Крылья черного ворона
Шрифт:
Та часть деревни, на которую наступал лес, вымерла…
— Нам нужно торопиться, — приглушенным голосом произнес Хейке, — пока еще светло. Скоро уже прибудет…
— Карета? — так же тихо произнес Петер. — Хорошо бы, я уже давно жду ее.
«Но совсем по другой причине, нежели я, — подумал Хейке, — тебе не терпится увидеть свою прелестную Николу».
Хейке мог понять Петера. Но его товарищу нужно было набраться терпения.
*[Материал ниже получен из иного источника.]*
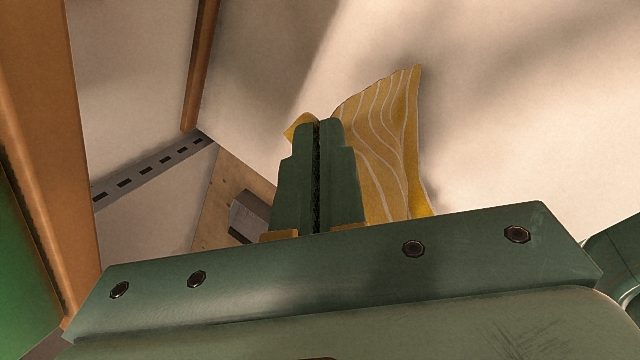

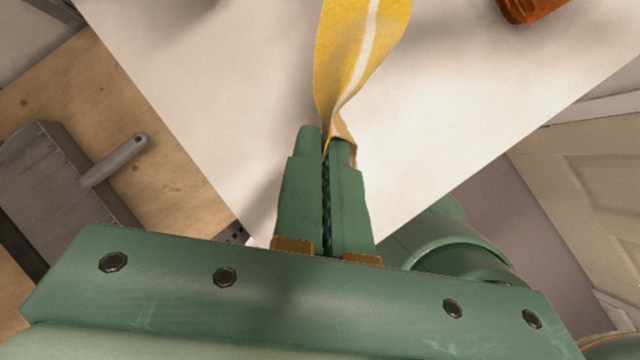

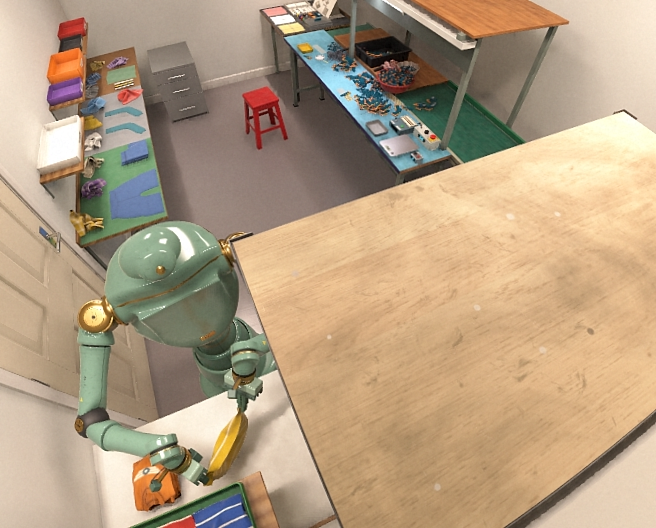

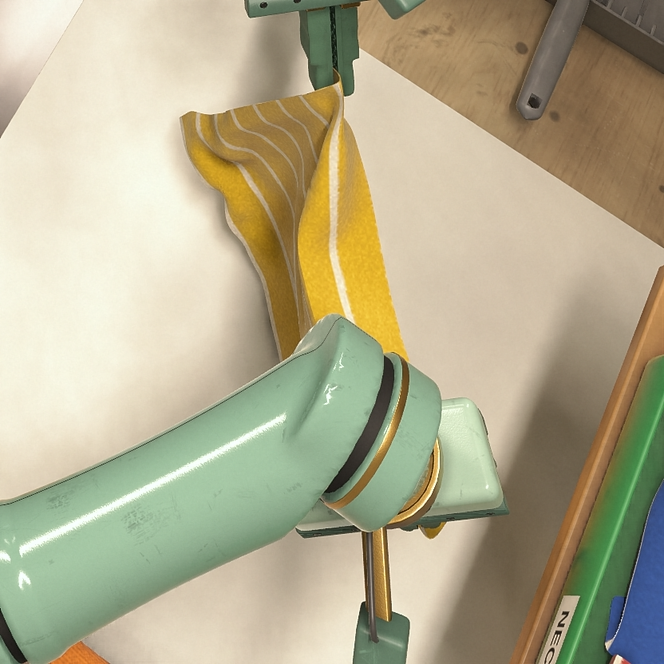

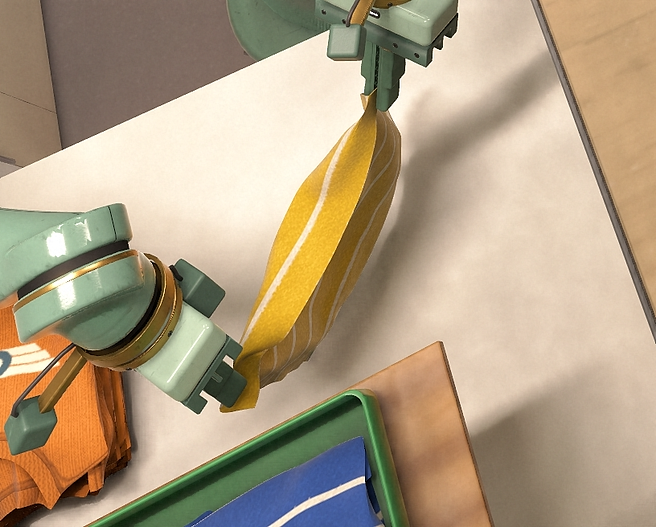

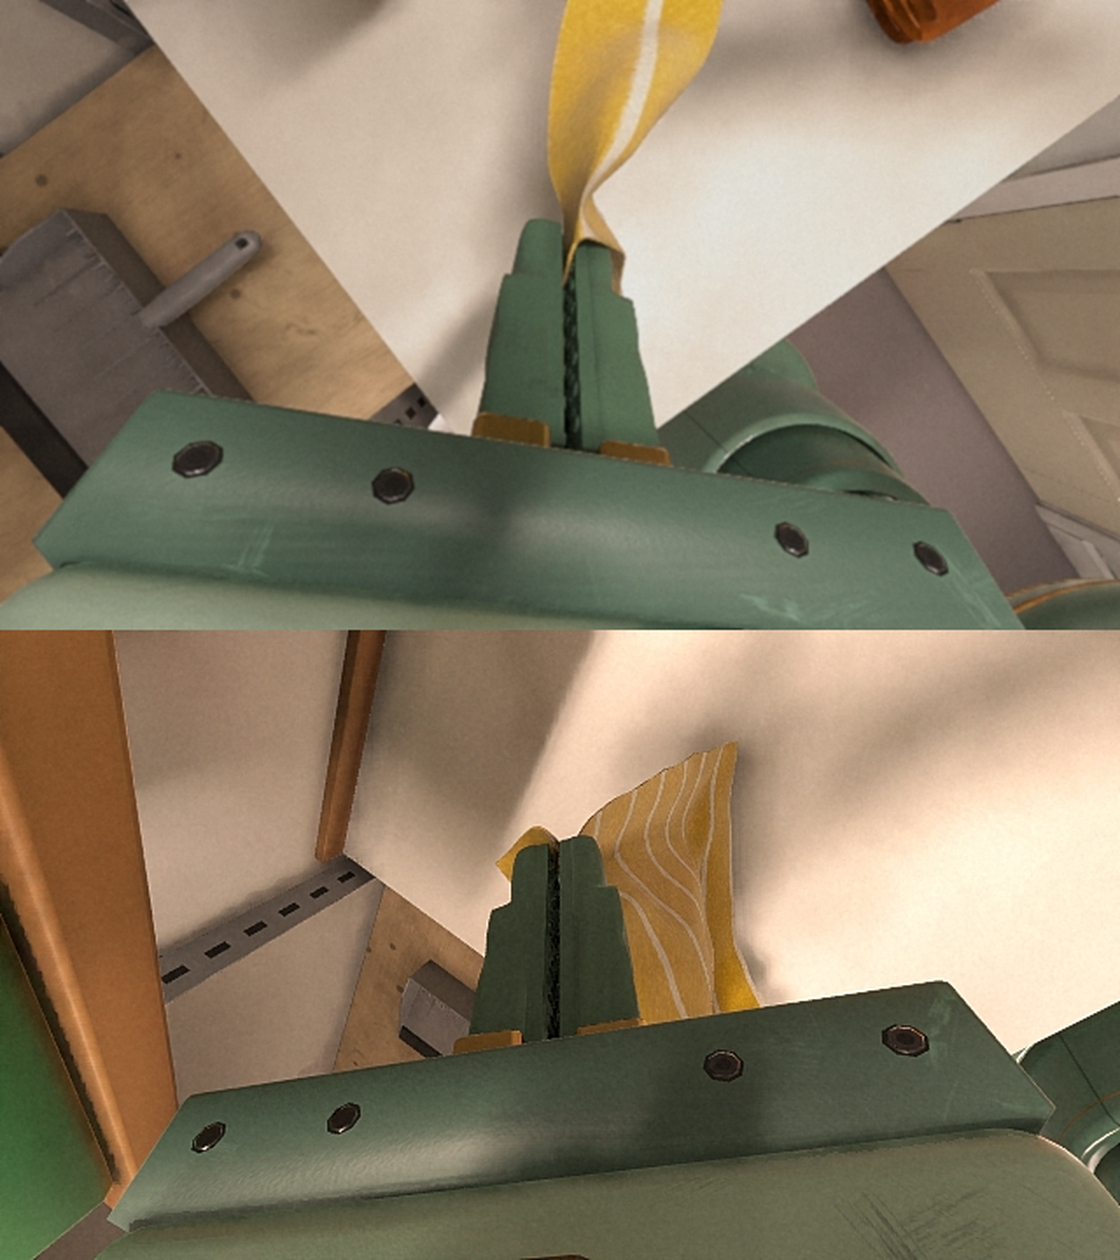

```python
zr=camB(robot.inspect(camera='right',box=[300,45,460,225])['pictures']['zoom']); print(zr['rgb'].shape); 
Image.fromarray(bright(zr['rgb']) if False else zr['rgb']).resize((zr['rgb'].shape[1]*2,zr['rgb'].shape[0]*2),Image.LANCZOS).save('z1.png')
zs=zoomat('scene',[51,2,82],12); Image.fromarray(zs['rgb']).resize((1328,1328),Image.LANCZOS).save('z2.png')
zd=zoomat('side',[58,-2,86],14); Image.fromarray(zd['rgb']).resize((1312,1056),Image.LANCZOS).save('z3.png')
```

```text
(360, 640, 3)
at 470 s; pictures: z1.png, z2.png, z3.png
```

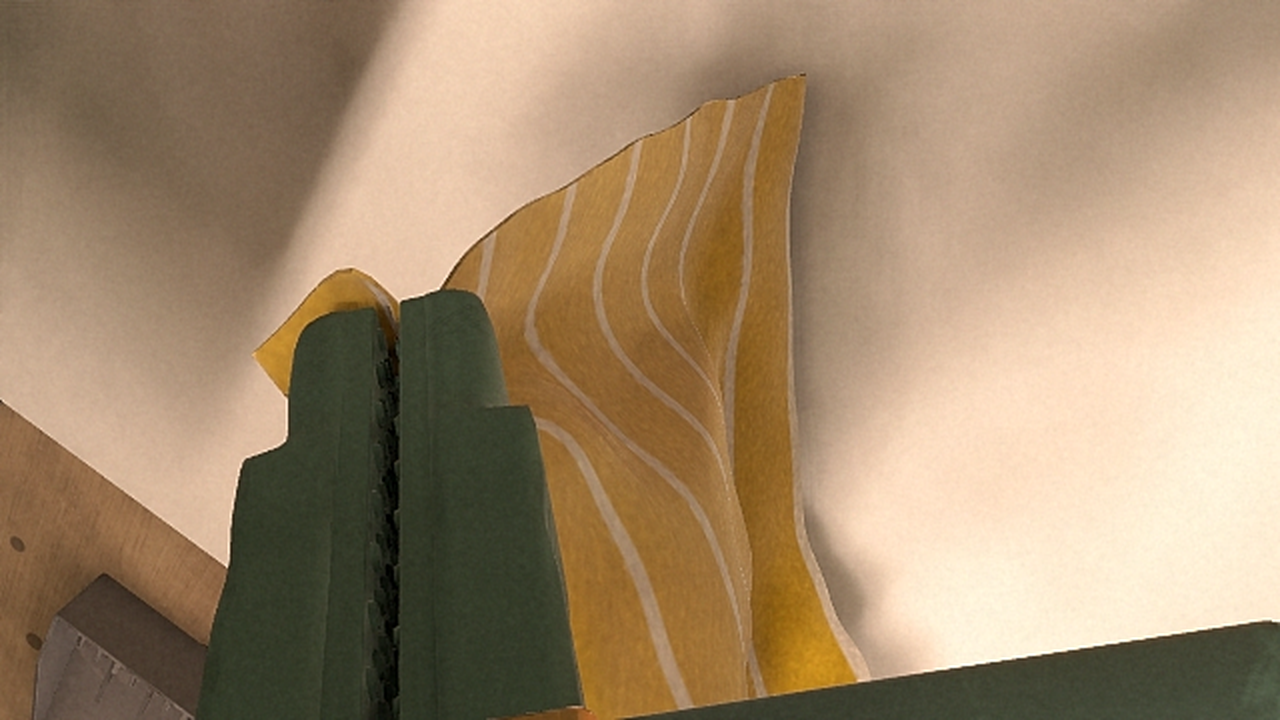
Всему свое время!
Одолеваемый нервозным беспокойством, Петер бродил среди переплетенных корней.
— Вот здесь! — негромко произнес он. — Иди сюда!
Переступив через корень, напоминающий живую змею, Хейке наклонился над едва различимой мраморной плитой.
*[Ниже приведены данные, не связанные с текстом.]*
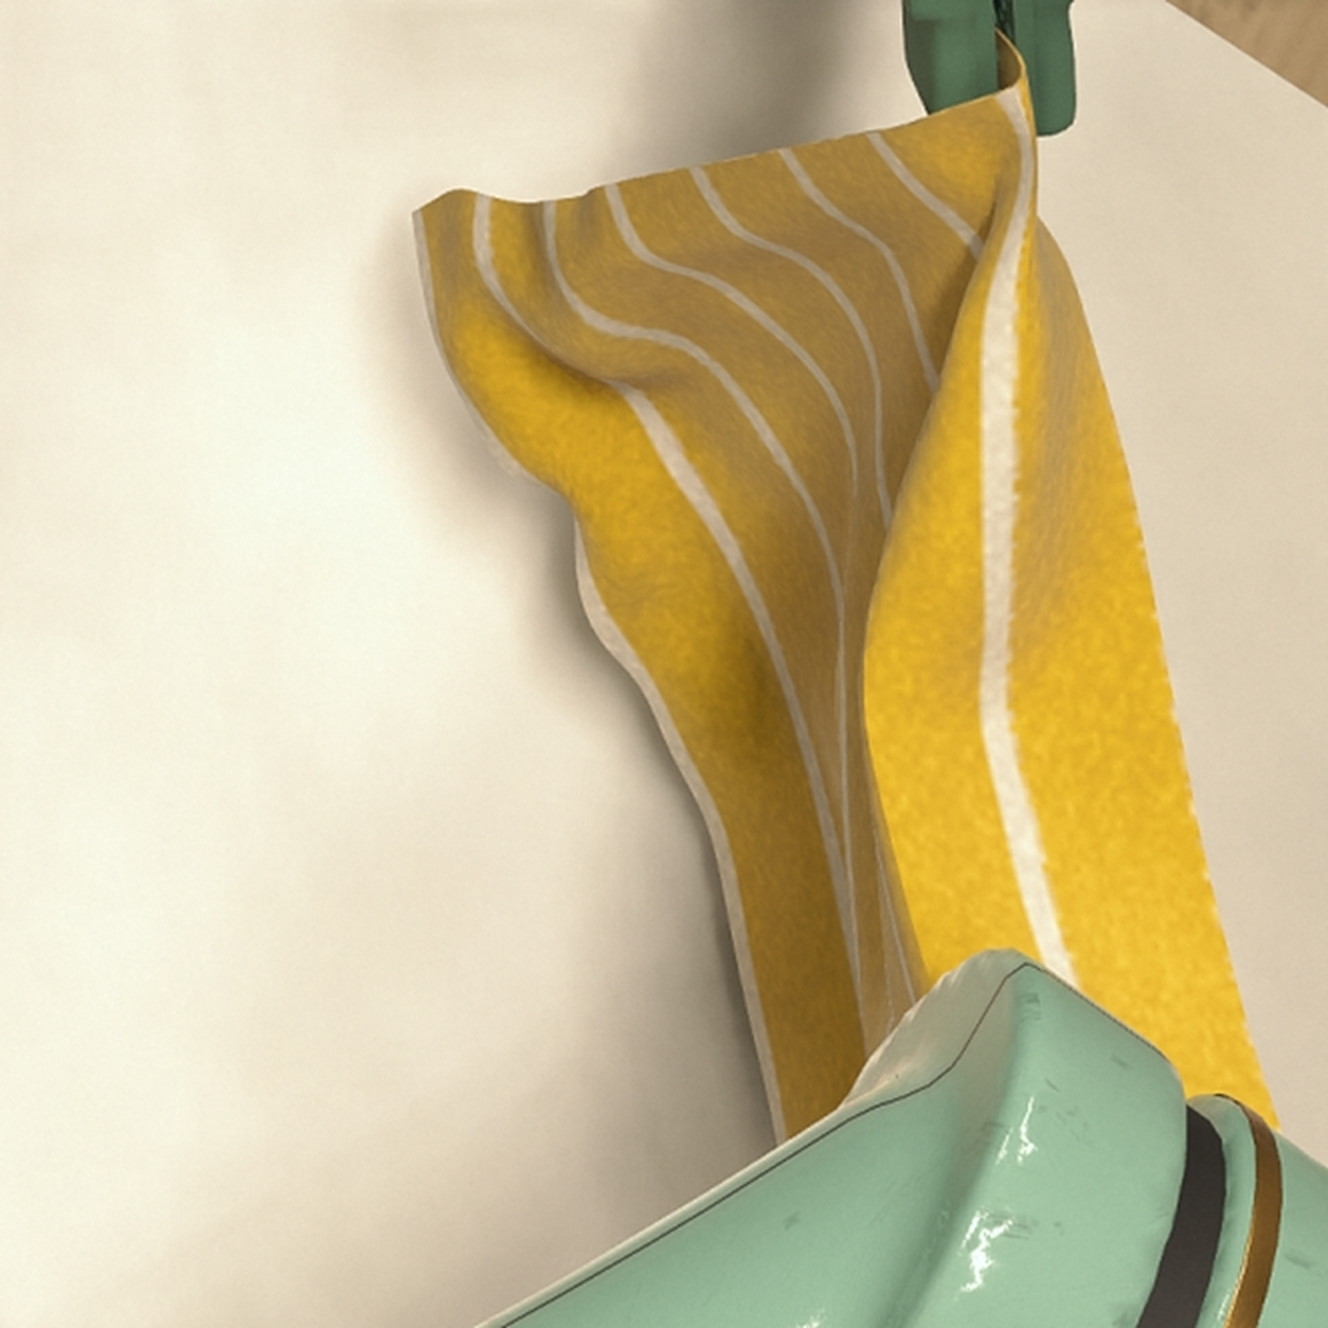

Петер соскреб с плиты присохшую листву и стал отдирать закрывающие плиту корни, которые оказались очень крепкими.
— Смотри, что здесь написано! «Феодора»…
— Ой! — вырвалось у Хейке.
— В этом нет ничего странного, — сухо заметил Петер, — взгляни на соседний камень, что стоит наискось. Там тоже написано «Феодора».
Надежда Хейке тут же угасла.
— Да, конечно, она говорила, что это распространенное в их роду имя. Но мы ищем не это имя, Петер!
— Я знаю. Пойдем, посмотрим еще!
Петер был теперь захвачен азартом поиска. Став на колени, он принялся разгребать листву и удалять корни. Хейке помогал ему.
Они обнаружили огромный монумент, почти полностью скрытый растительностью.
— «Богдан», — прочитал Петер. — Несомненно, это тот самый бесноватый Богдан.
— Здесь должны лежать Борис и его четверо жен, — сказал Хейке. — Здесь одно большое надгробие и четверо поменьше. Но как…
Они явно приблизились к самому центру захоронения. Величие рода подчеркивалось массивностью и изысканностью надгробий.
— Хейке, иди сюда! — возбужденно прошептал Петер. — Посмотри! У самой стены!
Расчистив одно из помпезных надгробий, он склонился над ним — это было одно из последних захоронений, судя по виду, хотя и оно было достаточно старым.
— Вот здесь, — шепнул он Хейке, словно боясь, что кто-то услышит его. — Взгляни! Это двойнаямогила! Верхнее имя тебе хорошо известно, не так ли?
— Да. Снова Феодора.
— Верно. Но нижнее… — и Петер прочитал по буквам: — А-Н-С-И-О-Л-А!
— Это как раз то, что надо! — прошептал Хейке. — Давай скорее! Топор! А то солнце совсем исчезнет за горизонтом. Смотри, небо уже блекнет!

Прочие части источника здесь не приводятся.